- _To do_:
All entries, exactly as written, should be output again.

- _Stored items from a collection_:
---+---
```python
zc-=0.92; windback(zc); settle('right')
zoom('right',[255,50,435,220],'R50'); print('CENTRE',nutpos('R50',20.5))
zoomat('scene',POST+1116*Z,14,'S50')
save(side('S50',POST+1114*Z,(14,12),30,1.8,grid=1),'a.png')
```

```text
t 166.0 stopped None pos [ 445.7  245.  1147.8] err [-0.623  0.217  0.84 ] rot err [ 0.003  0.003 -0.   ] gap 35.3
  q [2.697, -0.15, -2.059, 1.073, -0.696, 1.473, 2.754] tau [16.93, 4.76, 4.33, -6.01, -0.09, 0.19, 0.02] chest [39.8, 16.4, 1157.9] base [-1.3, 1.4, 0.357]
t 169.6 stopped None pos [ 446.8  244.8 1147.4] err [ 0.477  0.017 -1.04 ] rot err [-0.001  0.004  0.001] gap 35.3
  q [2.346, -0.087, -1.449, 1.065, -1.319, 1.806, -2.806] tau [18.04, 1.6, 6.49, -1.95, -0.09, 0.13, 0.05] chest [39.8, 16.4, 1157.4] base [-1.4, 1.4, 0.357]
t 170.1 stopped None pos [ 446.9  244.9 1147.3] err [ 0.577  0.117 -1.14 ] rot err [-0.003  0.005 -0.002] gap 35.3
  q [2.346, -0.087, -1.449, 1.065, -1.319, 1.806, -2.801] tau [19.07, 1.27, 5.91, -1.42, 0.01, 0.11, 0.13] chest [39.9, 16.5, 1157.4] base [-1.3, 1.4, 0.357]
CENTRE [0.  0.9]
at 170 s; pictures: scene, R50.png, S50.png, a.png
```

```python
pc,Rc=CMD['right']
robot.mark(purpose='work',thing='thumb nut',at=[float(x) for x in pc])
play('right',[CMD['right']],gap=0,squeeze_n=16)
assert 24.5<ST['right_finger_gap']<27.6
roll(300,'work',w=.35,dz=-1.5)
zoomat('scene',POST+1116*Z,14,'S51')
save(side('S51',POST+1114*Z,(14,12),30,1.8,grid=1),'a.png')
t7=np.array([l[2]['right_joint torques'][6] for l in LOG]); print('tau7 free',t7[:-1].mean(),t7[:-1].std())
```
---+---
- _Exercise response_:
```python
zc-=0.92; windback(zc); settle('right')
zoom('right',[255,50,435,220],'R50'); print('CENTRE',nutpos('R50',20.5))
zoomat('scene',POST+1116*Z,14,'S50')
save(side('S50',POST+1114*Z,(14,12),30,1.8,grid=1),'a.png')
```

```text
t 166.0 stopped None pos [ 445.7  245.  1147.8] err [-0.623  0.217  0.84 ] rot err [ 0.003  0.003 -0.   ] gap 35.3
  q [2.697, -0.15, -2.059, 1.073, -0.696, 1.473, 2.754] tau [16.93, 4.76, 4.33, -6.01, -0.09, 0.19, 0.02] chest [39.8, 16.4, 1157.9] base [-1.3, 1.4, 0.357]
t 169.6 stopped None pos [ 446.8  244.8 1147.4] err [ 0.477  0.017 -1.04 ] rot err [-0.001  0.004  0.001] gap 35.3
  q [2.346, -0.087, -1.449, 1.065, -1.319, 1.806, -2.806] tau [18.04, 1.6, 6.49, -1.95, -0.09, 0.13, 0.05] chest [39.8, 16.4, 1157.4] base [-1.4, 1.4, 0.357]
t 170.1 stopped None pos [ 446.9  244.9 1147.3] err [ 0.577  0.117 -1.14 ] rot err [-0.003  0.005 -0.002] gap 35.3
  q [2.346, -0.087, -1.449, 1.065, -1.319, 1.806, -2.801] tau [19.07, 1.27, 5.91, -1.42, 0.01, 0.11, 0.13] chest [39.9, 16.5, 1157.4] base [-1.3, 1.4, 0.357]
CENTRE [0.  0.9]
at 170 s; pictures: scene, R50.png, S50.png, a.png
```

```python
pc,Rc=CMD['right']
robot.mark(purpose='work',thing='thumb nut',at=[float(x) for x in pc])
play('right',[CMD['right']],gap=0,squeeze_n=16)
assert 24.5<ST['right_finger_gap']<27.6
roll(300,'work',w=.35,dz=-1.5)
zoomat('scene',POST+1116*Z,14,'S51')
save(side('S51',POST+1114*Z,(14,12),30,1.8,grid=1),'a.png')
t7=np.array([l[2]['right_joint torques'][6] for l in LOG]); print('tau7 free',t7[:-1].mean(),t7[:-1].std())
```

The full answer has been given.